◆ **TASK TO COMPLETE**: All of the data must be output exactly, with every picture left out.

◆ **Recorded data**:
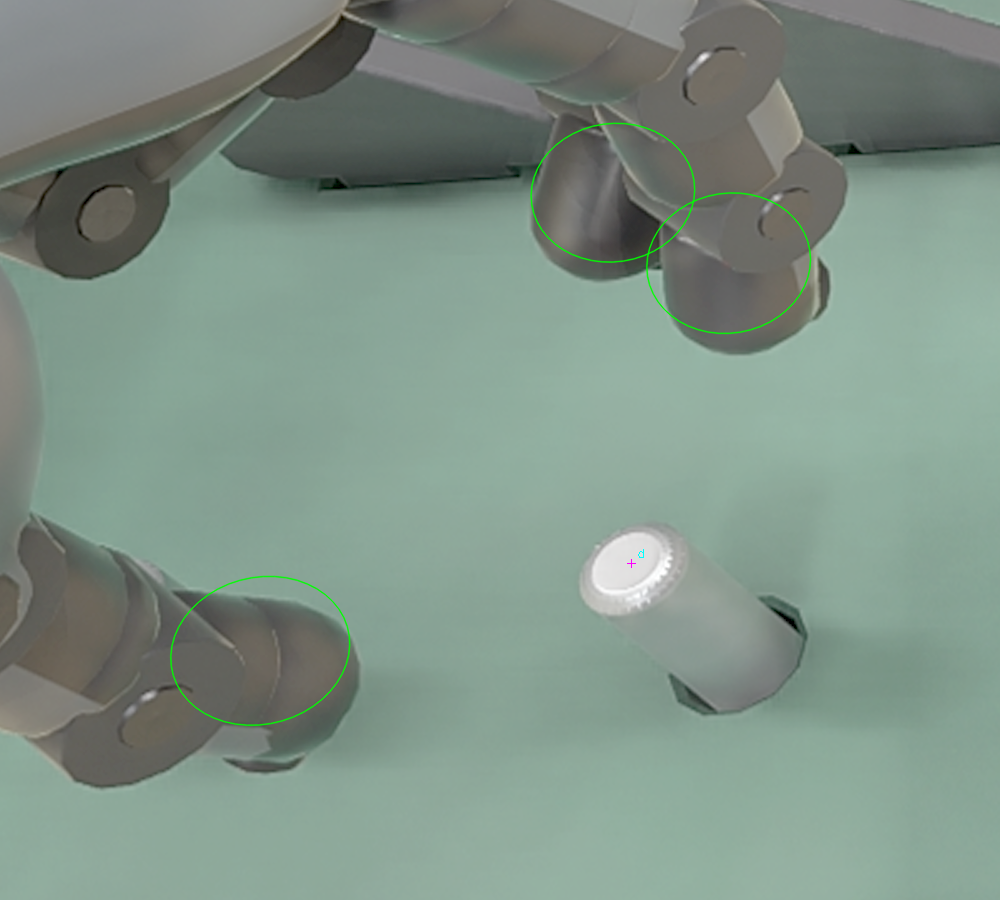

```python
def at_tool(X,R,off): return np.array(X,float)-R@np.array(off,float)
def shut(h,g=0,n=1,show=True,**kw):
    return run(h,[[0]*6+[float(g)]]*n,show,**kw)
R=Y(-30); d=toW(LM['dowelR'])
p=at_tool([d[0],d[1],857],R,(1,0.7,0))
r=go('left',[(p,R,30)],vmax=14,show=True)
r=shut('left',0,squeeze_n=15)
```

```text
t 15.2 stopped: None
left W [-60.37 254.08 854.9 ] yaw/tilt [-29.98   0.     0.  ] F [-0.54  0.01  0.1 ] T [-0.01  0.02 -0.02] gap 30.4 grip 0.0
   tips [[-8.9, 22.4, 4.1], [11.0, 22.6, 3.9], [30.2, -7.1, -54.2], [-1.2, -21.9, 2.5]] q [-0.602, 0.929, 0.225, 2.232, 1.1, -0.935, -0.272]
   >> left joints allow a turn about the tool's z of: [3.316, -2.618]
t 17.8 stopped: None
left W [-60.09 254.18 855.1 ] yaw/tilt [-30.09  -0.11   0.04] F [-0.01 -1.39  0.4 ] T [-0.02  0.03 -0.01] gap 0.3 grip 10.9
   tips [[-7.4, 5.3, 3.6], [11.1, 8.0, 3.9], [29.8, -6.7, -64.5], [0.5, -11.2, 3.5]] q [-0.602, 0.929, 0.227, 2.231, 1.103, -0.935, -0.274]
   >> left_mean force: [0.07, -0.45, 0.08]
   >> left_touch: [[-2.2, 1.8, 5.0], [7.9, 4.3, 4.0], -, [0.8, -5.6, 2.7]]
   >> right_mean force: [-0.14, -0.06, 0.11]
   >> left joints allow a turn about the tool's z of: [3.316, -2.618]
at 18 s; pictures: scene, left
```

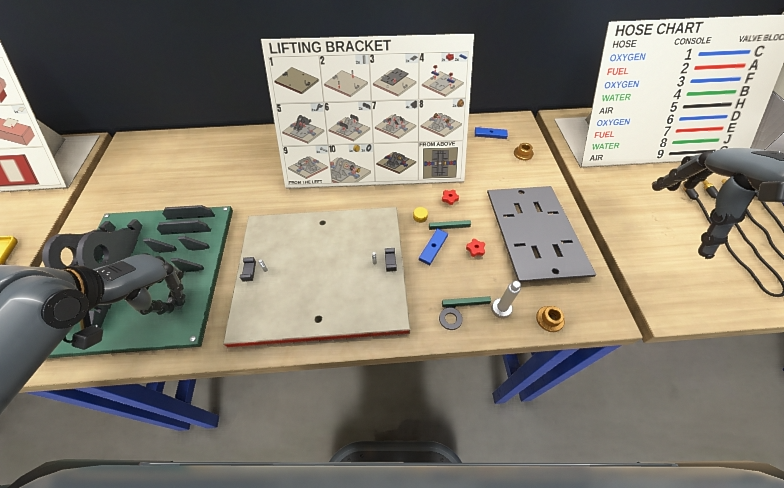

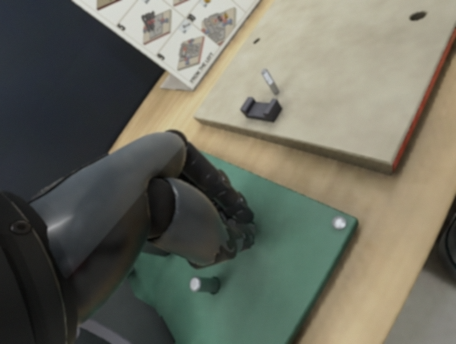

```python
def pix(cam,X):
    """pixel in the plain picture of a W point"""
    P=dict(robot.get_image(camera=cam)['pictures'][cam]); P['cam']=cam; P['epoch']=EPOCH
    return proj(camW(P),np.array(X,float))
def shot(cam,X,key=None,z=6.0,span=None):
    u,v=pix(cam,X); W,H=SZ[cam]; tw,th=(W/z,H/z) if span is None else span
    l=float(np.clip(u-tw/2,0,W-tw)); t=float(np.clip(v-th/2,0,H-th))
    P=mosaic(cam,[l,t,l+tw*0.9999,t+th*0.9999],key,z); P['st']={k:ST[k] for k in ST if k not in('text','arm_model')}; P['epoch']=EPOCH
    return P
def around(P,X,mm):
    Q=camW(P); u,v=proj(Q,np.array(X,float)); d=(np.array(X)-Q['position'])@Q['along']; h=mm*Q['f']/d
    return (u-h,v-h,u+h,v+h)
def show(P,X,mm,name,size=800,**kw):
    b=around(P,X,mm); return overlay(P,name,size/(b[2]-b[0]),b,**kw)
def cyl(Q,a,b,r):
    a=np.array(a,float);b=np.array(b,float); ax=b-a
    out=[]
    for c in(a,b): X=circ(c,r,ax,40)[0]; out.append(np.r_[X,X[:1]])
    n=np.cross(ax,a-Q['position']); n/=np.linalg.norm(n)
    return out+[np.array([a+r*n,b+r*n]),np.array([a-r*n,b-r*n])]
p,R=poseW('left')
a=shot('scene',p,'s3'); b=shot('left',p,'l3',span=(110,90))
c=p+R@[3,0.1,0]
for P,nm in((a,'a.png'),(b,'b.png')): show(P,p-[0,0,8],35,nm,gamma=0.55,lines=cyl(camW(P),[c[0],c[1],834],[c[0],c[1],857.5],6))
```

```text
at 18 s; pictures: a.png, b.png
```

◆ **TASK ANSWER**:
```python
def at_tool(X,R,off): return np.array(X,float)-R@np.array(off,float)
def shut(h,g=0,n=1,show=True,**kw):
    return run(h,[[0]*6+[float(g)]]*n,show,**kw)
R=Y(-30); d=toW(LM['dowelR'])
p=at_tool([d[0],d[1],857],R,(1,0.7,0))
r=go('left',[(p,R,30)],vmax=14,show=True)
r=shut('left',0,squeeze_n=15)
```

```text
t 15.2 stopped: None
left W [-60.37 254.08 854.9 ] yaw/tilt [-29.98   0.     0.  ] F [-0.54  0.01  0.1 ] T [-0.01  0.02 -0.02] gap 30.4 grip 0.0
   tips [[-8.9, 22.4, 4.1], [11.0, 22.6, 3.9], [30.2, -7.1, -54.2], [-1.2, -21.9, 2.5]] q [-0.602, 0.929, 0.225, 2.232, 1.1, -0.935, -0.272]
   >> left joints allow a turn about the tool's z of: [3.316, -2.618]
t 17.8 stopped: None
left W [-60.09 254.18 855.1 ] yaw/tilt [-30.09  -0.11   0.04] F [-0.01 -1.39  0.4 ] T [-0.02  0.03 -0.01] gap 0.3 grip 10.9
   tips [[-7.4, 5.3, 3.6], [11.1, 8.0, 3.9], [29.8, -6.7, -64.5], [0.5, -11.2, 3.5]] q [-0.602, 0.929, 0.227, 2.231, 1.103, -0.935, -0.274]
   >> left_mean force: [0.07, -0.45, 0.08]
   >> left_touch: [[-2.2, 1.8, 5.0], [7.9, 4.3, 4.0], -, [0.8, -5.6, 2.7]]
   >> right_mean force: [-0.14, -0.06, 0.11]
   >> left joints allow a turn about the tool's z of: [3.316, -2.618]
at 18 s; pictures: scene, left
```



```python
def pix(cam,X):
    """pixel in the plain picture of a W point"""
    P=dict(robot.get_image(camera=cam)['pictures'][cam]); P['cam']=cam; P['epoch']=EPOCH
    return proj(camW(P),np.array(X,float))
def shot(cam,X,key=None,z=6.0,span=None):
    u,v=pix(cam,X); W,H=SZ[cam]; tw,th=(W/z,H/z) if span is None else span
    l=float(np.clip(u-tw/2,0,W-tw)); t=float(np.clip(v-th/2,0,H-th))
    P=mosaic(cam,[l,t,l+tw*0.9999,t+th*0.9999],key,z); P['st']={k:ST[k] for k in ST if k not in('text','arm_model')}; P['epoch']=EPOCH
    return P
def around(P,X,mm):
    Q=camW(P); u,v=proj(Q,np.array(X,float)); d=(np.array(X)-Q['position'])@Q['along']; h=mm*Q['f']/d
    return (u-h,v-h,u+h,v+h)
def show(P,X,mm,name,size=800,**kw):
    b=around(P,X,mm); return overlay(P,name,size/(b[2]-b[0]),b,**kw)
def cyl(Q,a,b,r):
    a=np.array(a,float);b=np.array(b,float); ax=b-a
    out=[]
    for c in(a,b): X=circ(c,r,ax,40)[0]; out.append(np.r_[X,X[:1]])
    n=np.cross(ax,a-Q['position']); n/=np.linalg.norm(n)
    return out+[np.array([a+r*n,b+r*n]),np.array([a-r*n,b-r*n])]
p,R=poseW('left')
a=shot('scene',p,'s3'); b=shot('left',p,'l3',span=(110,90))
c=p+R@[3,0.1,0]
for P,nm in((a,'a.png'),(b,'b.png')): show(P,p-[0,0,8],35,nm,gamma=0.55,lines=cyl(camW(P),[c[0],c[1],834],[c[0],c[1],857.5],6))
```

```text
at 18 s; pictures: a.png, b.png
```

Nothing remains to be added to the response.